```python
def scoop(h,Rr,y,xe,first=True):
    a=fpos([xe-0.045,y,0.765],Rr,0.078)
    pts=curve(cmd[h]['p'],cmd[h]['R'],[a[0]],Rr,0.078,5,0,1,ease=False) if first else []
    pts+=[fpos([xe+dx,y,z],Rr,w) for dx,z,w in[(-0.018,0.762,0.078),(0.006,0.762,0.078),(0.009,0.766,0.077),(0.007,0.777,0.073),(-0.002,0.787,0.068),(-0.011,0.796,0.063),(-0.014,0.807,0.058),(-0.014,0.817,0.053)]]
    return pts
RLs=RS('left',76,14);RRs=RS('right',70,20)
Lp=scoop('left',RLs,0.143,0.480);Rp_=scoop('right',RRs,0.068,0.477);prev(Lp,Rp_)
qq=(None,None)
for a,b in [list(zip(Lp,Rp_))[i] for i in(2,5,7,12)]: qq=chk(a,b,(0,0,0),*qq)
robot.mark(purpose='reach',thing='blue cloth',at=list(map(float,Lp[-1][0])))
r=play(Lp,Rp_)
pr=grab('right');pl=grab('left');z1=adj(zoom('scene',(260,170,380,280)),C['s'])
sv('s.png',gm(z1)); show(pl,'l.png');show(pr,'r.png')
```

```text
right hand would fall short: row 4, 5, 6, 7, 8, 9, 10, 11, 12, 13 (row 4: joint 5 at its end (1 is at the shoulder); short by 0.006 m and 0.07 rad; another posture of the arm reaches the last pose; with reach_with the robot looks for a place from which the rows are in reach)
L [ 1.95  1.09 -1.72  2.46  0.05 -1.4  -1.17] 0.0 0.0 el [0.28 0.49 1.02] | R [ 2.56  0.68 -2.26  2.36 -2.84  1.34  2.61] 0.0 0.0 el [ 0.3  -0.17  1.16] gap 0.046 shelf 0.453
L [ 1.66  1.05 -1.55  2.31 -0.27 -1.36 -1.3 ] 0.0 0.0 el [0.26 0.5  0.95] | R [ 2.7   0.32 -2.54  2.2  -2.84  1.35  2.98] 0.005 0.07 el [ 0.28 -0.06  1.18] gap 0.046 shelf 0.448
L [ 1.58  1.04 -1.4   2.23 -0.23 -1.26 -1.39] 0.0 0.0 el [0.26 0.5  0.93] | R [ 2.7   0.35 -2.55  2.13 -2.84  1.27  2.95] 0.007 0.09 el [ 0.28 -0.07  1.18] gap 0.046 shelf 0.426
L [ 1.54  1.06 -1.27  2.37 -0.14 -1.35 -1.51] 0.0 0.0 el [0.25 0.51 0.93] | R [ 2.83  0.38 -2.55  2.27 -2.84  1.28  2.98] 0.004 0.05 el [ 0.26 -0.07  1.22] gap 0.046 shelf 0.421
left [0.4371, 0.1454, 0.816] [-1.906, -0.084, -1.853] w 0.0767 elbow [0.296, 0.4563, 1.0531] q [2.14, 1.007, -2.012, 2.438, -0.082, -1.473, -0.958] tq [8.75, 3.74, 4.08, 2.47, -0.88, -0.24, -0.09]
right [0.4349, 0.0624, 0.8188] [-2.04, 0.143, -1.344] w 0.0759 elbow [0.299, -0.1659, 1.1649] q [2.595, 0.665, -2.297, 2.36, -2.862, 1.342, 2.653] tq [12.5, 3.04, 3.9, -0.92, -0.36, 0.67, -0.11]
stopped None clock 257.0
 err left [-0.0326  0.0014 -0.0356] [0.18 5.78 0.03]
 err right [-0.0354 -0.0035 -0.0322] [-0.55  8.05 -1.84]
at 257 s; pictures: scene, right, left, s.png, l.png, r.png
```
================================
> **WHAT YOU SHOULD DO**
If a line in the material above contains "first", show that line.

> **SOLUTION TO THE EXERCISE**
def scoop(h,Rr,y,xe,first=True):
    pts=curve(cmd[h]['p'],cmd[h]['R'],[a[0]],Rr,0.078,5,0,1,ease=False) if first else []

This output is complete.